Impact in road freight transport
An award-winning fleet planning company has benefitted from road freight optimisation research.
Route Monkey Ltd (RML) was establishing a reputation for innovation in fleet software, developing business plans around the vision of a fast/flexible ‘online scheduler', and radically simplifying fleets' access to optimisation capability.
Research led by Professor David Corne's Intelligent Systems Lab, focused on algorithms for multi-objective optimisation, which avoid distorting the underlying task, and deliver solutions that straddle the inherent trade-offs, providing more value and insight to the decision-makers.

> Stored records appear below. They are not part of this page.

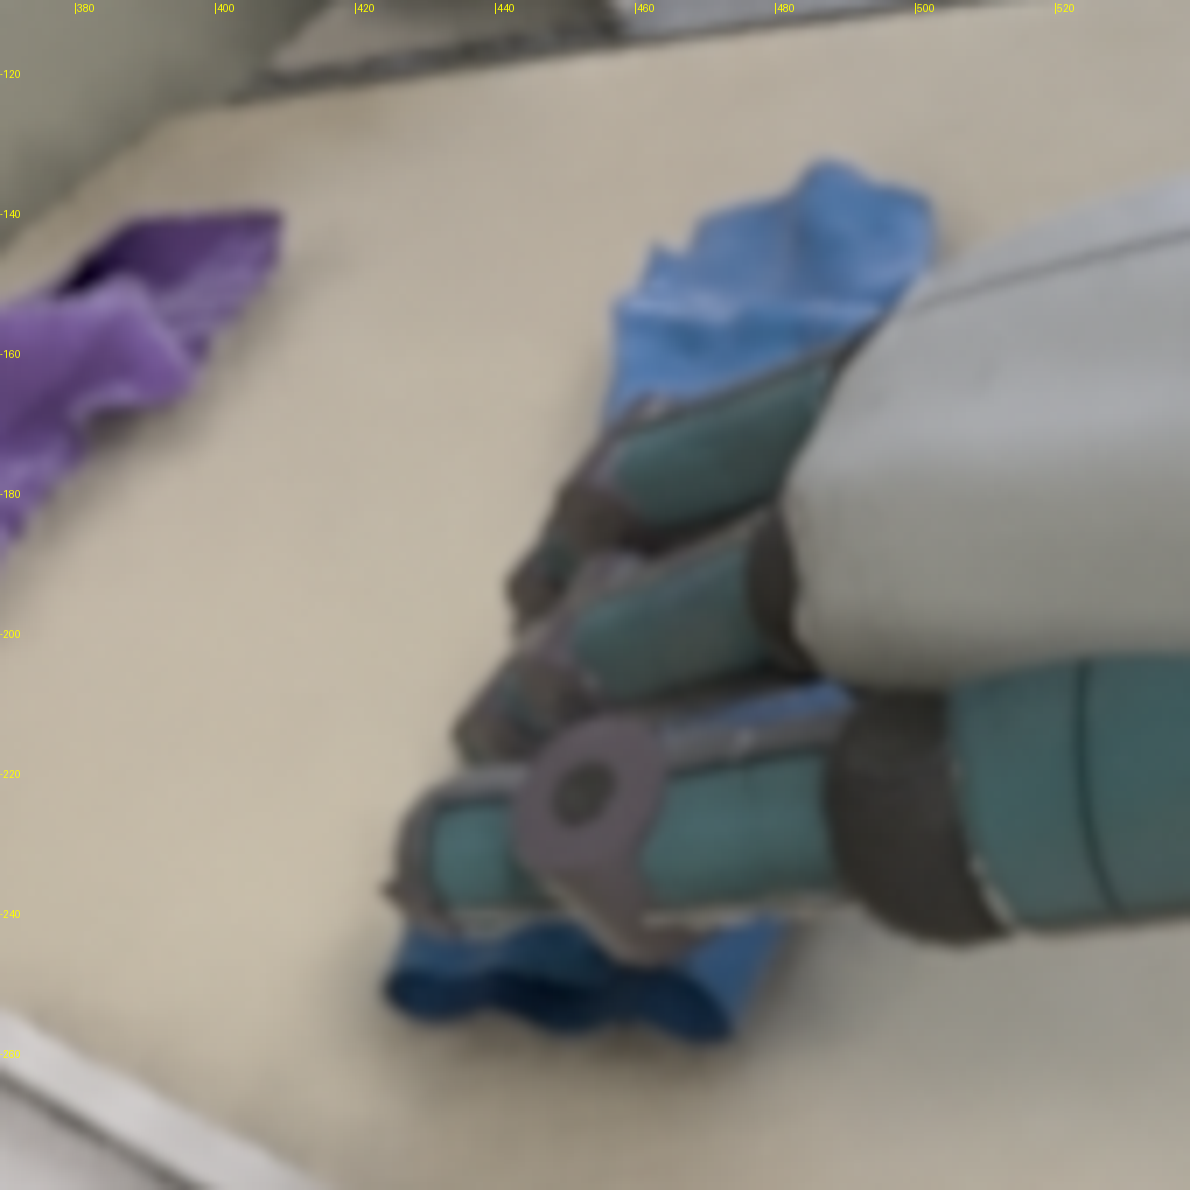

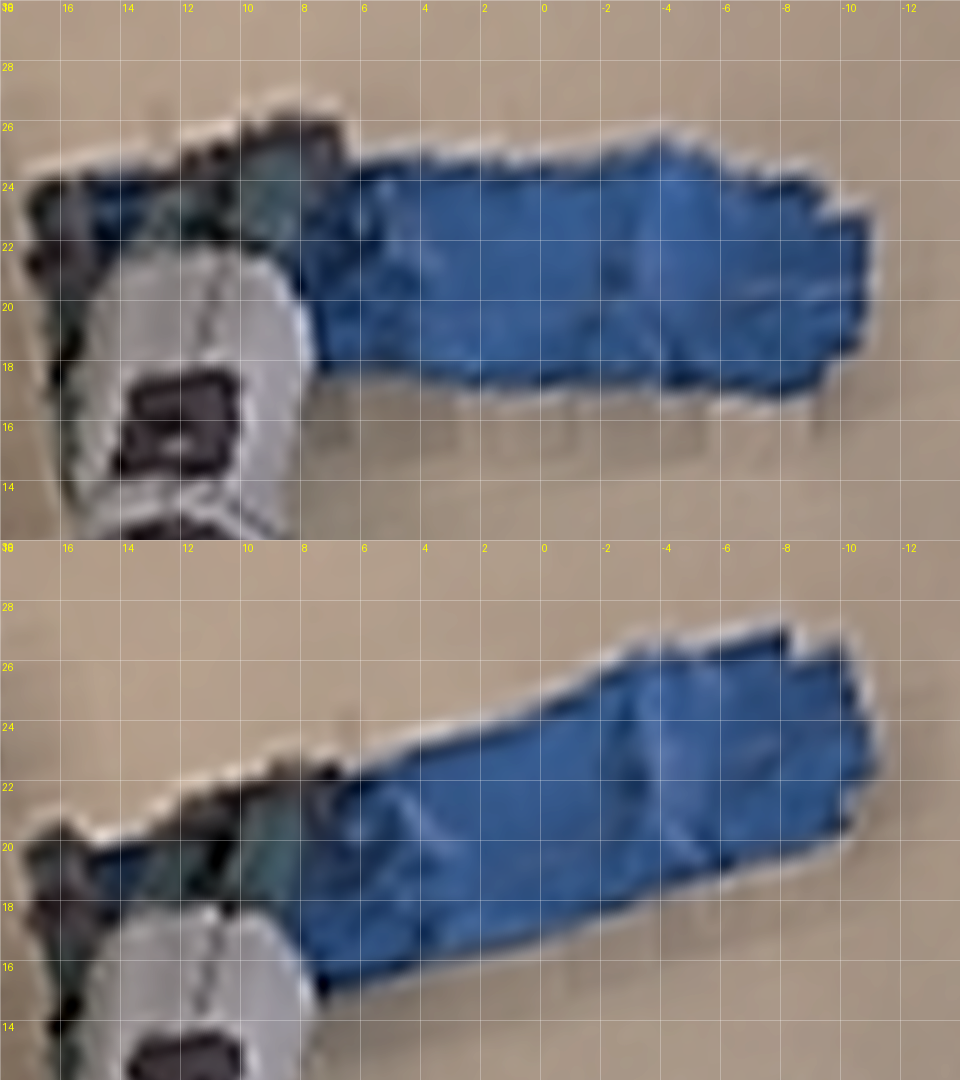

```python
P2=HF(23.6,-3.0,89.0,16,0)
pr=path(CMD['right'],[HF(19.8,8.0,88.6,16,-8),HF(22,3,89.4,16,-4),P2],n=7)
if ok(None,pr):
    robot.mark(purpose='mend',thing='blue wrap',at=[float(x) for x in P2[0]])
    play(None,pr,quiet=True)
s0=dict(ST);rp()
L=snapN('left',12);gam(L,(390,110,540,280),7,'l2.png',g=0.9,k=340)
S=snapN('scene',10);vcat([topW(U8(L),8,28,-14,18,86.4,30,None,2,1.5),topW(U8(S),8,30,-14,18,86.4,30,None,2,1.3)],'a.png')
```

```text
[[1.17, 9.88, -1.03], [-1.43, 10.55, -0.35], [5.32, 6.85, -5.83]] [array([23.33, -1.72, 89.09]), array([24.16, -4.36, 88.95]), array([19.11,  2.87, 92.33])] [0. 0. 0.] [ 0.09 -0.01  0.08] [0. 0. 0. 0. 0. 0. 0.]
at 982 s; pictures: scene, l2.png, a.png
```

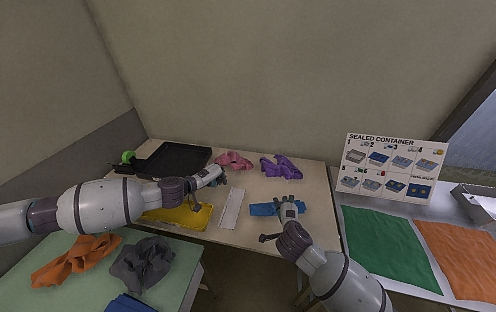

RML adopted Corne's research to help realise their plans. One project in this partnership explored multi-fleet collaboration, leading ultimately to policy impact; meanwhile, others transformed RML's technology portfolio, setting the stage for RML's acquisition in 2015/16 by Trakm8 PLC, who sustained the university partnership, and launched ‘Vortex', which incorporated Corne's algorithms.

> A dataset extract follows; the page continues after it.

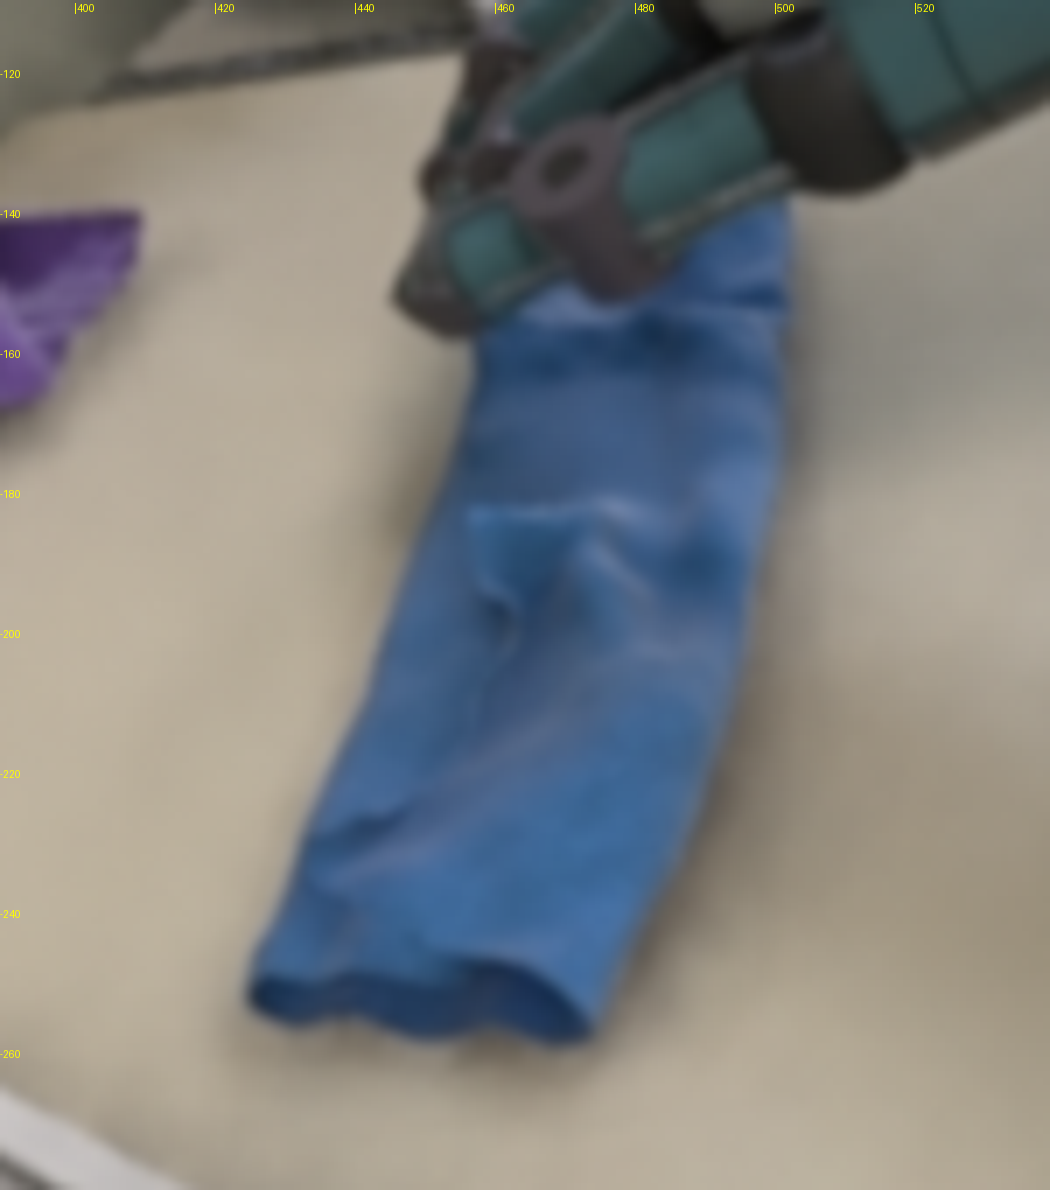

Trakm8 released the ‘Vortex' API in August 2018, incorporating the research and underpinning their optimisation service that led to significant environmental impacts. By the end of 2020 the companies' clients who had migrated to ‘Vortex' reduced CO2 emissions by approximately 3,000 tonnes and started recruiting nationwide home delivery fleets.
Professor Corne's research also led to policy impacts.

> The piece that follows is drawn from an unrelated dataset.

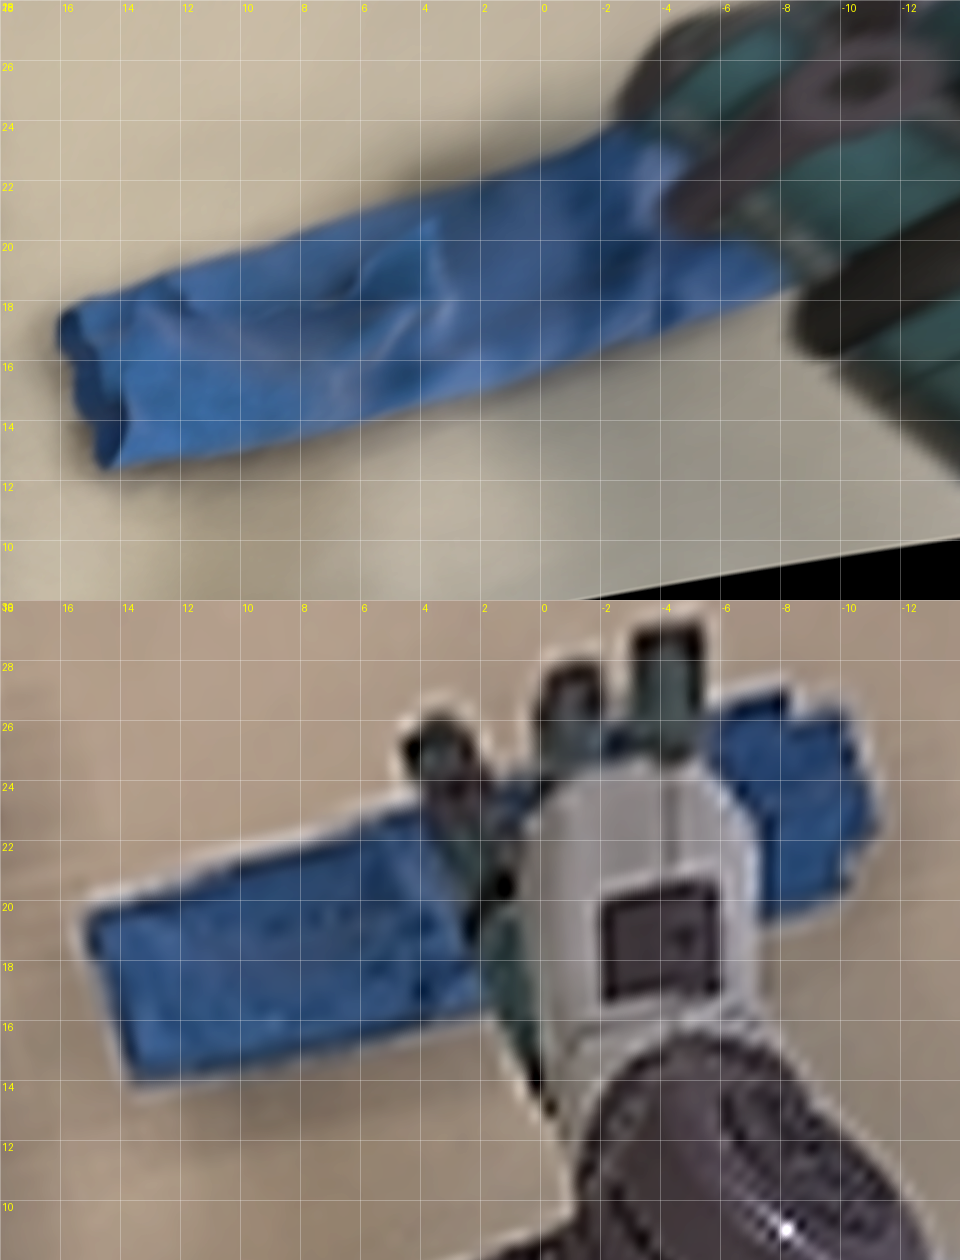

The World Business Council for Sustainable Development (WBCSD) is an organisation in Geneva, funded by businesses globally and by the World Bank, advising businesses and influencing policy globally, around sustainable practices.
Corne's research on asset-sharing was central to two reports from the WBCSD's Low-Carbon Freight working group, and also underpins (via the FSL project), procurement guidelines for freight operators published by the WBCSD's ‘Transforming Heavy Transport' project. The first WBCSD report was built around Corne's research as part of the Low Carbon Freight working group, promoting non-trivial horizontal asset sharing among fleets, as one of the more significant measures to be recommended for reducing emissions.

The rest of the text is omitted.